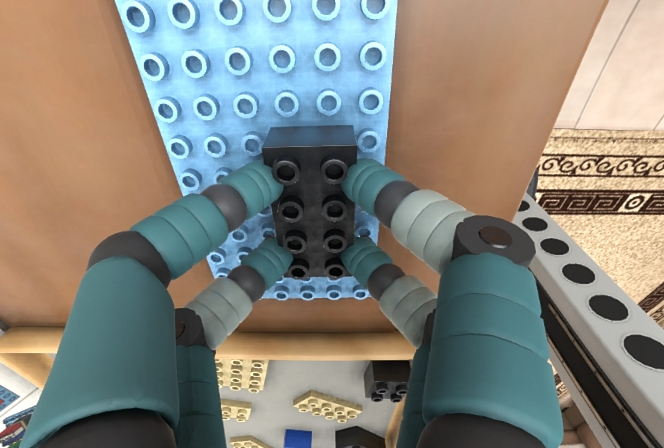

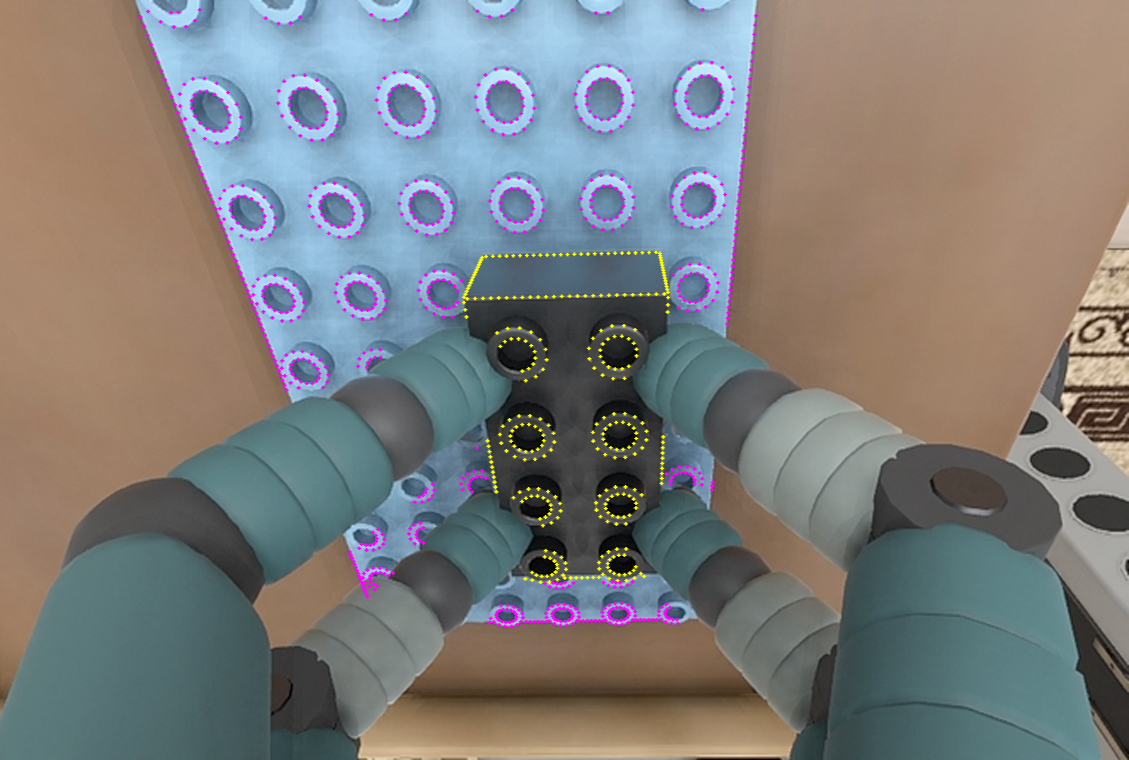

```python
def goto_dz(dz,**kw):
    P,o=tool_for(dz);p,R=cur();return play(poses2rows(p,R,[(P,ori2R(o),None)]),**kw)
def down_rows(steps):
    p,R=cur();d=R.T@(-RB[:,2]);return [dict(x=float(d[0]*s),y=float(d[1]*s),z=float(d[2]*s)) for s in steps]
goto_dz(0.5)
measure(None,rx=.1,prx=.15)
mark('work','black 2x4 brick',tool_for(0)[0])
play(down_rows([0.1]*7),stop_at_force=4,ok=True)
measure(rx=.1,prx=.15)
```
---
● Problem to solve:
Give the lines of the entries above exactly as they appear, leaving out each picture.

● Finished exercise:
```python
def goto_dz(dz,**kw):
    P,o=tool_for(dz);p,R=cur();return play(poses2rows(p,R,[(P,ori2R(o),None)]),**kw)
def down_rows(steps):
    p,R=cur();d=R.T@(-RB[:,2]);return [dict(x=float(d[0]*s),y=float(d[1]*s),z=float(d[2]*s)) for s in steps]
goto_dz(0.5)
measure(None,rx=.1,prx=.15)
mark('work','black 2x4 brick',tool_for(0)[0])
play(down_rows([0.1]*7),stop_at_force=4,ok=True)
measure(rx=.1,prx=.15)
```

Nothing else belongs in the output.